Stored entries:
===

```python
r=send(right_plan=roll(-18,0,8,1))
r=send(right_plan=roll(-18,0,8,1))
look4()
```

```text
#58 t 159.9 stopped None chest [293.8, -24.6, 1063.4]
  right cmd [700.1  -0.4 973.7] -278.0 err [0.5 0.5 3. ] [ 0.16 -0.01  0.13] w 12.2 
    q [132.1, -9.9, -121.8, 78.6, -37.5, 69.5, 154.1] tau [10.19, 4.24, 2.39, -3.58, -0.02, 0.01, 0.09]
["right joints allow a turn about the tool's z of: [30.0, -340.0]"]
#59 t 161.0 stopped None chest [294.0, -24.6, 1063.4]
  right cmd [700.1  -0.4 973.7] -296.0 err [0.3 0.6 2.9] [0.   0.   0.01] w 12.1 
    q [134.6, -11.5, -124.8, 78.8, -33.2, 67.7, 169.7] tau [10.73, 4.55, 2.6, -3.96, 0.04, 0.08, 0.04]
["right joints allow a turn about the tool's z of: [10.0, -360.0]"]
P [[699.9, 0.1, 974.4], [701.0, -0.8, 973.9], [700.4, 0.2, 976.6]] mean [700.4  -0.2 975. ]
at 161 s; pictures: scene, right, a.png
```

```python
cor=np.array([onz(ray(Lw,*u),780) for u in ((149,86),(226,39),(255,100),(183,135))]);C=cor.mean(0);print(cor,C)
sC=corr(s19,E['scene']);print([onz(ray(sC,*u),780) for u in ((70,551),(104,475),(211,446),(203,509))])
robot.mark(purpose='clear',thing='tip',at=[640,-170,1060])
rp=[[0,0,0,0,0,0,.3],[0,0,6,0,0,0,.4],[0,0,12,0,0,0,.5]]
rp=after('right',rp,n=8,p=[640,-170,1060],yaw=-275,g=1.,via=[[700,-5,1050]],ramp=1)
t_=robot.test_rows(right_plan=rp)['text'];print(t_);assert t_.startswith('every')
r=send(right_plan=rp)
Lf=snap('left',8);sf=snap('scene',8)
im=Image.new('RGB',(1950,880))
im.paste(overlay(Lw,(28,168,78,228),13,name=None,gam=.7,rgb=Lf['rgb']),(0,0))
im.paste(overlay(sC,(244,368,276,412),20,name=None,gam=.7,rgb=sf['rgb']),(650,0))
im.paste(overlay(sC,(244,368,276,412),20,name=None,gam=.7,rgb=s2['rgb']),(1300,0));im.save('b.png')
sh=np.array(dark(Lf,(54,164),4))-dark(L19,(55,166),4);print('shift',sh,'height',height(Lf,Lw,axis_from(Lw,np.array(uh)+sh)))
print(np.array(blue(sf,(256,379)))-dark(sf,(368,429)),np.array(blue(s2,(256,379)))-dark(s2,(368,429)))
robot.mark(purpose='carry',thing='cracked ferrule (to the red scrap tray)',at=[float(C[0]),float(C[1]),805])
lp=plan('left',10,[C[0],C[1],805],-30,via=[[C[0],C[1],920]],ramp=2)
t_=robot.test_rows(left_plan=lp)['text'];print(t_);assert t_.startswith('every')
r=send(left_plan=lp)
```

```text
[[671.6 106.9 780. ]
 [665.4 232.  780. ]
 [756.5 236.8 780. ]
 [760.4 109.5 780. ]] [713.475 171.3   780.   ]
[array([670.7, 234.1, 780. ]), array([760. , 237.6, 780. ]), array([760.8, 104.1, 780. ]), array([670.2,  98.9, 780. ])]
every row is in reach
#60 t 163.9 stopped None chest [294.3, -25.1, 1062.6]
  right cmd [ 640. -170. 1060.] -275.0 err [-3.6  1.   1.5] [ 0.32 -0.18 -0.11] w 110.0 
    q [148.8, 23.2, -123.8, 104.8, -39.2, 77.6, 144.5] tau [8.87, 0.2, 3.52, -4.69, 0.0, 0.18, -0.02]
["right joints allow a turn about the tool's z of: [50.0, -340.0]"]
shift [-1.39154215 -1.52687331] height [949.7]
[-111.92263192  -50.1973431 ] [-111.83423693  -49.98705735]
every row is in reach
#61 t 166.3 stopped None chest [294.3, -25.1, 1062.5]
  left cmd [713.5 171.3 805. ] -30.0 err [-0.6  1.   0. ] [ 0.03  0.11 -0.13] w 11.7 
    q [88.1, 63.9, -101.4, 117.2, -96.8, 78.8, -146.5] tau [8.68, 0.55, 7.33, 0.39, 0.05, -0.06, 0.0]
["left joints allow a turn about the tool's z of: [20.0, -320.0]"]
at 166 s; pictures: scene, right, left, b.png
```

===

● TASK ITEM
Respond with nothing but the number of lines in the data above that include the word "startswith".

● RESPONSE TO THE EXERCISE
2